In this blog entry, I'll explain how I setup a multi-site Drupal 6 installation with shared databases and single sign-on. This will enable you to store your users (and other desired tables) in a separate database, and share them across multiple sites.

Before installing Drupal I created 3 databases, added 2 mysql users, and granted permissions. Both mysql users will have access to the shared database which will contain the shared tables:

$ mysql
# create new databases:
mysql> create database drupal_ms_1;
mysql> create database drupal_ms_2;
mysql> create database drupal_ms_shared;

# create new user "drupal_ms_1" and grant privileges to the databases:
mysql> grant all privileges on drupal_ms_1.* to 'drupal_ms_1'@'localhost' identified by 'drupal_ms_1';
mysql> grant all privileges on drupal_ms_shared.* to 'drupal_ms_1'@'localhost' identified by 'drupal_ms_1';

# create new user "drupal_ms_2" and grant privileges to the databases:
mysql> grant all privileges on drupal_ms_2.* to 'drupal_ms_2'@'localhost' identified by 'drupal_ms_2';
mysql> grant all privileges on drupal_ms_shared.* to 'drupal_ms_2'@'localhost' identified by 'drupal_ms_2';

For my setup I wanted to use a single Drupal filesystem, so I created a name-based Apache virtualhost to host both domain names (ms1.erl.dev & ms2.erl.dev):

NameVirtualHost *:80

<VirtualHost *:80>
ServerName ms1.erl.dev
ServerAlias ms2.erl.dev
DocumentRoot /var/www/vhosts/ms.erl.dev/httpdocs
ErrorLog logs/ms.erl.dev-error_log
CustomLog logs/ms.erl.dev-access_log common
</VirtualHost>

I downloaded and unpacked the Drupal installation file:

$ cd /var/www/vhosts
$ mkdir ms.erl.dev
$ cd ms.erl.dev
$ wget http://ftp.drupal.org/files/projects/drupal-6.13.tar.gz
$ tar -xzf drupal-6.13.tar.gz
$ mv drupal-6.13 httpdocs

I setup 2 new sites folders in the sites folder, and copied the default.settings.php file into my first site:

$ cd httpdocs/sites
$ mkdir ms1.erl.dev
$ mkdir ms2.erl.dev
$ cp default/default.settings.php ms1.erl.dev

At this point my databases and filesystem were ready to go so I installed Drupal for the first site (ms1.erl.dev).
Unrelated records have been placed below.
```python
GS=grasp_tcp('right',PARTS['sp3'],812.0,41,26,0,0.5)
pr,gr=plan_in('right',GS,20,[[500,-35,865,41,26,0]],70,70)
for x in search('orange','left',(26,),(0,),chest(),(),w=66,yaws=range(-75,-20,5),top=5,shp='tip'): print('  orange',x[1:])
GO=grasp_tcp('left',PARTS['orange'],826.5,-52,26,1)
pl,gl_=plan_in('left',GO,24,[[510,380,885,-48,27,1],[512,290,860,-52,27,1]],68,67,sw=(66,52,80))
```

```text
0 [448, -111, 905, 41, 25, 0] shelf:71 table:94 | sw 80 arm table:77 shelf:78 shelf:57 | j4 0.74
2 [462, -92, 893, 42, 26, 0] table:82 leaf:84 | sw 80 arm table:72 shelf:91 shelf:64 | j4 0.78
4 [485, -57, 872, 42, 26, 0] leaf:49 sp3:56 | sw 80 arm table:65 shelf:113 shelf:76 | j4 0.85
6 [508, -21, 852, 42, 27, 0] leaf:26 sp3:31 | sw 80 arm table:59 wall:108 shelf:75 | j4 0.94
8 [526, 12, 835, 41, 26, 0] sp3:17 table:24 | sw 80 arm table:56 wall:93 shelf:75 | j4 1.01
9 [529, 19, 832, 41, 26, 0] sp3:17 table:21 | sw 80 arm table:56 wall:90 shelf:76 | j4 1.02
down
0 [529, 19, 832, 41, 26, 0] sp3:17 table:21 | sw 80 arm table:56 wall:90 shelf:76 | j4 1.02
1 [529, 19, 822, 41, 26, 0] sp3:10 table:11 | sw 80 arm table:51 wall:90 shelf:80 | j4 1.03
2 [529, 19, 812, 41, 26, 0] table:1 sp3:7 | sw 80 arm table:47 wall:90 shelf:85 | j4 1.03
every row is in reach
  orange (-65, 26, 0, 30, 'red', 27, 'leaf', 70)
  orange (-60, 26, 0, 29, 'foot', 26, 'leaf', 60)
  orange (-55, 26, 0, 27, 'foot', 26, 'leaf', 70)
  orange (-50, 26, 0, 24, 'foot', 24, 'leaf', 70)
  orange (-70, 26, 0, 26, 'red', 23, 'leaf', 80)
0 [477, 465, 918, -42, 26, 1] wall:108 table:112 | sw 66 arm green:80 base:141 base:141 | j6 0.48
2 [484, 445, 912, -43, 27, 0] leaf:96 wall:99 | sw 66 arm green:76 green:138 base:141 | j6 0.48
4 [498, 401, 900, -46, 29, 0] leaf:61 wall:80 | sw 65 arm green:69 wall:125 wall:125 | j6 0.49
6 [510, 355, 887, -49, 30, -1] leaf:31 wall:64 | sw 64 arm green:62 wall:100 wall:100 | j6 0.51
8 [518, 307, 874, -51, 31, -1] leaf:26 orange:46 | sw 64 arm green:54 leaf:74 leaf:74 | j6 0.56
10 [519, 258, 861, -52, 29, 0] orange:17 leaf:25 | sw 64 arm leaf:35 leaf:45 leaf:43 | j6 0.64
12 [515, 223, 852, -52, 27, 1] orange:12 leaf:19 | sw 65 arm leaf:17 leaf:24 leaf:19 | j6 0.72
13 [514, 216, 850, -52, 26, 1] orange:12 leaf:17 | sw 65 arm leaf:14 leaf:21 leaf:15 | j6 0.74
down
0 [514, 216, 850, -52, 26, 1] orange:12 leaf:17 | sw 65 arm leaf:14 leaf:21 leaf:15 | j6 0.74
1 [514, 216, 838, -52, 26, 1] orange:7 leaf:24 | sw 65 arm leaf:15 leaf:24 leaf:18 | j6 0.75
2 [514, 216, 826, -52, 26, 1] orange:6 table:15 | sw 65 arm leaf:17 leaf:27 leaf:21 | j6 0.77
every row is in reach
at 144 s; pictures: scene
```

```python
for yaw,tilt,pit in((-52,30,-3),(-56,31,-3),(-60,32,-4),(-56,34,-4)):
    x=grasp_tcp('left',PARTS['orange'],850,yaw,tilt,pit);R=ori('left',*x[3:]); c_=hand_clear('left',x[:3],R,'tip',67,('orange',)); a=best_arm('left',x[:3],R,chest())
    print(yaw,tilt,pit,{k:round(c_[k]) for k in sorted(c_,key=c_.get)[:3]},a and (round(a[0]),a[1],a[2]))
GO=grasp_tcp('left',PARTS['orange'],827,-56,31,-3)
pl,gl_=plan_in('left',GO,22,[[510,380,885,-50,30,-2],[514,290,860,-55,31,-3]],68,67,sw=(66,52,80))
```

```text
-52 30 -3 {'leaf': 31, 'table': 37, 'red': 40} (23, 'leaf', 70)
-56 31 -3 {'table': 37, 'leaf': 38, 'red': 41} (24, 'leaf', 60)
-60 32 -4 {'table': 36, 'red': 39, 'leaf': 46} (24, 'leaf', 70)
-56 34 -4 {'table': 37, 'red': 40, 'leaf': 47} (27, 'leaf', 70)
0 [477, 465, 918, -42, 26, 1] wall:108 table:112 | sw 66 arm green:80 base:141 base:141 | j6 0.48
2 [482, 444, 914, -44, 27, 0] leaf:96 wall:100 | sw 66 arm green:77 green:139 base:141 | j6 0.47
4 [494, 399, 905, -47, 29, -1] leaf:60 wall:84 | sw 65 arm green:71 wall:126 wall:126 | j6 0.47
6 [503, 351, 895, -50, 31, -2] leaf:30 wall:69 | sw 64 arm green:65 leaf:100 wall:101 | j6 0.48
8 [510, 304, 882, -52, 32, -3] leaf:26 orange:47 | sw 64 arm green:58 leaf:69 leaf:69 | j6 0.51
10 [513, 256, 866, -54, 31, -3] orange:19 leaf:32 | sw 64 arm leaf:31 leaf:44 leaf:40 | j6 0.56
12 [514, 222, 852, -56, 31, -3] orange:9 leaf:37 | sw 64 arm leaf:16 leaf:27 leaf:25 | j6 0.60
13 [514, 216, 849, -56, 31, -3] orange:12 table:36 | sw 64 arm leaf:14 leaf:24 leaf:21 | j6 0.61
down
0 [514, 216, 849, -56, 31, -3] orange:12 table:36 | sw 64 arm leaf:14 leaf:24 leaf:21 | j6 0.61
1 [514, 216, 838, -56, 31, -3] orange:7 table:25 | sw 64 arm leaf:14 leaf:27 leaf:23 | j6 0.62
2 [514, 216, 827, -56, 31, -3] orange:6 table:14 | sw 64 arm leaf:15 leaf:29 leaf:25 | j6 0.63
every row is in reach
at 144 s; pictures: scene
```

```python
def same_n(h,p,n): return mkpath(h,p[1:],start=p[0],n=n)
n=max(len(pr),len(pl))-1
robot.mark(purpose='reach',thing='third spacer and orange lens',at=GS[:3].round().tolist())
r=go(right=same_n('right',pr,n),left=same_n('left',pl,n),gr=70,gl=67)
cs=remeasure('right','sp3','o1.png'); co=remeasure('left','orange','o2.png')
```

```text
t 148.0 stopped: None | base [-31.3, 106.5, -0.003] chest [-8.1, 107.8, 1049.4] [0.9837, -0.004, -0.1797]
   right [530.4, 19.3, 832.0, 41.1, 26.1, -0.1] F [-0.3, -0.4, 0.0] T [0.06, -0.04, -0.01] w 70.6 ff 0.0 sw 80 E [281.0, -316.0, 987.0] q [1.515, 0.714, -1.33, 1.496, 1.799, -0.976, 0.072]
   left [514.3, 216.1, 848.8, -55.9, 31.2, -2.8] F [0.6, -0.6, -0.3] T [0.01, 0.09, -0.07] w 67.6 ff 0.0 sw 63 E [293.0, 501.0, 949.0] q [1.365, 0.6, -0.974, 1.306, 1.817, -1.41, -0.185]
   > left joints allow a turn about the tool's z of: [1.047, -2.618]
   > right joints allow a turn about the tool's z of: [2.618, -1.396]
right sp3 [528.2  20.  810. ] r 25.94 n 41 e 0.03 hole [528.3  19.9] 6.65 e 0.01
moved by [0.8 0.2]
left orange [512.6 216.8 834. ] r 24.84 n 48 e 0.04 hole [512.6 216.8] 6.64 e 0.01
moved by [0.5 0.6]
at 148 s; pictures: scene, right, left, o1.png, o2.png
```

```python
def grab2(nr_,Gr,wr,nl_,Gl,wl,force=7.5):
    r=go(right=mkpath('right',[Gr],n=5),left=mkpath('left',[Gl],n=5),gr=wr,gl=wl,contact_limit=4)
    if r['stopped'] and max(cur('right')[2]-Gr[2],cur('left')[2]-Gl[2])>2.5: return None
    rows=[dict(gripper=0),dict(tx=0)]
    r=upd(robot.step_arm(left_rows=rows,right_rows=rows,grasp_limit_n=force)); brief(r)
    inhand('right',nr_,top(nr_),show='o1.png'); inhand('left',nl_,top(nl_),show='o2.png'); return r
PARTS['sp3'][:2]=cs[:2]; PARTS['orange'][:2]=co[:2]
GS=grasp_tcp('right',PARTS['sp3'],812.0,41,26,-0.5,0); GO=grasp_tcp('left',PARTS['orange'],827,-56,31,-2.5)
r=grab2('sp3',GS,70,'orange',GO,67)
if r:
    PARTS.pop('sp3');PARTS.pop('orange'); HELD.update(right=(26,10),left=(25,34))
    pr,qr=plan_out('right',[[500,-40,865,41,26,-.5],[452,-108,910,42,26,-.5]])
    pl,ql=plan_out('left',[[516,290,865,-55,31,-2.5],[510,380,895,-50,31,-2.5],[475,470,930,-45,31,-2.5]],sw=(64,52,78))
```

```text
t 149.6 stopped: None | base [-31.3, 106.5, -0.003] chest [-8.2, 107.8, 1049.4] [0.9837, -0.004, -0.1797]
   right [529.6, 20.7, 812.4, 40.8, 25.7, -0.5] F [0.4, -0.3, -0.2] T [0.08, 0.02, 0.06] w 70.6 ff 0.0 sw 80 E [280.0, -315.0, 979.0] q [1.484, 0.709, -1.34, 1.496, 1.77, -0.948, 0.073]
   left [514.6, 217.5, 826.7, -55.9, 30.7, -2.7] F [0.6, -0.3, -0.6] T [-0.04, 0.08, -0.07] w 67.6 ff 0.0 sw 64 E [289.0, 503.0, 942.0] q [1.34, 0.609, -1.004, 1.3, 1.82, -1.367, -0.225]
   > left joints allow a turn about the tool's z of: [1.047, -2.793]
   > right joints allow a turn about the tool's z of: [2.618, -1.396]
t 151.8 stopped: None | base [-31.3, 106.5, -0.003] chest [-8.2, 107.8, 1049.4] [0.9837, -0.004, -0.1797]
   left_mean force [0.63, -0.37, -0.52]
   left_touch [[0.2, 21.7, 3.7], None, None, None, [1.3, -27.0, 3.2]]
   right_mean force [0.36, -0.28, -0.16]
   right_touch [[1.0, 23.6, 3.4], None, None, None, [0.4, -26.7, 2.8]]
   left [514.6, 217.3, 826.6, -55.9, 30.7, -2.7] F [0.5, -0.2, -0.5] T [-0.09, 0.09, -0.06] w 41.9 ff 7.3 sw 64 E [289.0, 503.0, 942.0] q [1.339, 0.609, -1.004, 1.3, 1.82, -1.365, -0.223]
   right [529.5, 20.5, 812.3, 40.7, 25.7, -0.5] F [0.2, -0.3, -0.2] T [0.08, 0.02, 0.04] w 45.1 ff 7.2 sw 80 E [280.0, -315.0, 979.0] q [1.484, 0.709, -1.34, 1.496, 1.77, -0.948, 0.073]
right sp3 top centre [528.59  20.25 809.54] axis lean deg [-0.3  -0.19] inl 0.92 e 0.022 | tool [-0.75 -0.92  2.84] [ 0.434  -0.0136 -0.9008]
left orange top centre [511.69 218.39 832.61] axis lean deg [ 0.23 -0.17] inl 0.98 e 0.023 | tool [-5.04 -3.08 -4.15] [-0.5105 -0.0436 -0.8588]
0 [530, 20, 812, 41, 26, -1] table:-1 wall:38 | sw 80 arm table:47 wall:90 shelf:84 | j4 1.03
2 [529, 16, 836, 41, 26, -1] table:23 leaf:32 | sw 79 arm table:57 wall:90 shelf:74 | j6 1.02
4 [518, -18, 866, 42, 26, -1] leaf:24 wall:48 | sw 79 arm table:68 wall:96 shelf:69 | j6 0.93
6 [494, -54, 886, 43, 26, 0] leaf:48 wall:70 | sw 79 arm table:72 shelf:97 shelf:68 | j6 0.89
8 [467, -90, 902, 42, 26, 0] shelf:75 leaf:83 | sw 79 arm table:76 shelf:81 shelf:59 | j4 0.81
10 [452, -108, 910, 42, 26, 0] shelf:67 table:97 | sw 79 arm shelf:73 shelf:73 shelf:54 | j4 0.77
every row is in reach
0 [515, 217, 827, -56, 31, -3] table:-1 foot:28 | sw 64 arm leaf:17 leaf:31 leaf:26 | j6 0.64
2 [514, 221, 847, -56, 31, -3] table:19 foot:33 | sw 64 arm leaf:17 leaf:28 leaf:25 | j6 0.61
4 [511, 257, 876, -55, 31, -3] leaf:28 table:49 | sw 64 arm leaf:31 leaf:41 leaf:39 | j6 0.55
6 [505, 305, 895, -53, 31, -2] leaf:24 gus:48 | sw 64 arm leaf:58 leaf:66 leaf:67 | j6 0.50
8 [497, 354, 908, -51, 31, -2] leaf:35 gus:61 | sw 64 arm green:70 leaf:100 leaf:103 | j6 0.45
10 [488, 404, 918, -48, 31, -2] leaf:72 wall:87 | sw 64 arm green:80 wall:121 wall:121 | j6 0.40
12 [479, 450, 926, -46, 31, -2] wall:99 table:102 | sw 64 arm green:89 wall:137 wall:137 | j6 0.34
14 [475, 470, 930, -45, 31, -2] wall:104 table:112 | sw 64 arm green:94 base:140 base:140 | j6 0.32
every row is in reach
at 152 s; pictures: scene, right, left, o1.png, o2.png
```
During installation, I entered "localhost" for the database host, drupal_ms_1 as the database, and drupal_ms_1 as the database user. I left the db_prefix setting blank (we'll change that later).

Now that Drupal was installed and the tables were created, it was time to modify the installation to enable single sign-on and shared databases.

You'll need to decide which tables to share across the sites. I decided on users, sessions, and authmap (but you could add more as desired, like roles, profile_*, etc). I used the following commands to transfer the desired tables from the drupal_ms_1 database into the shared database, remove the tables from drupal_ms_1, and then replicated drupal_ms_1 to drupal_ms_2:

$ mysqldump drupal_ms_1 users sessions authmap | mysql drupal_ms_shared
$ mysql drupal_ms_1
mysql> drop table authmap, sessions, users;
mysql> exit
$ mysqldump drupal_ms_1 | mysql drupal_ms_2

Next, I modified the settings.php for my first site (sites/ms1.erl.dev/settings.php) to enable the shared database and single sign-on configuration. The $db_prefix variable is used to specify a different database using the [DATABASE].[TABLE] syntax. You'll also need to add the $cookie_domain variable to ensure the cookie set by Drupal will work across both domain names.

<?php
// Replace:
$db_prefix = '';
// With:
$db_prefix = array(
 
'default' => '',
 
'users' => 'drupal_ms_shared.',
 
'sessions' => 'drupal_ms_shared.',
 
'authmap' => 'drupal_ms_shared.'
);
// Add:
$cookie_domain = '.erl.dev';
?>

I then copied the ms1.erl.dev settings.php file into my second sites folder. Edit the new ms2.erl.dev/settings.php $db_url variable to point to the drupal_ms_2 database (and update the user and password as well).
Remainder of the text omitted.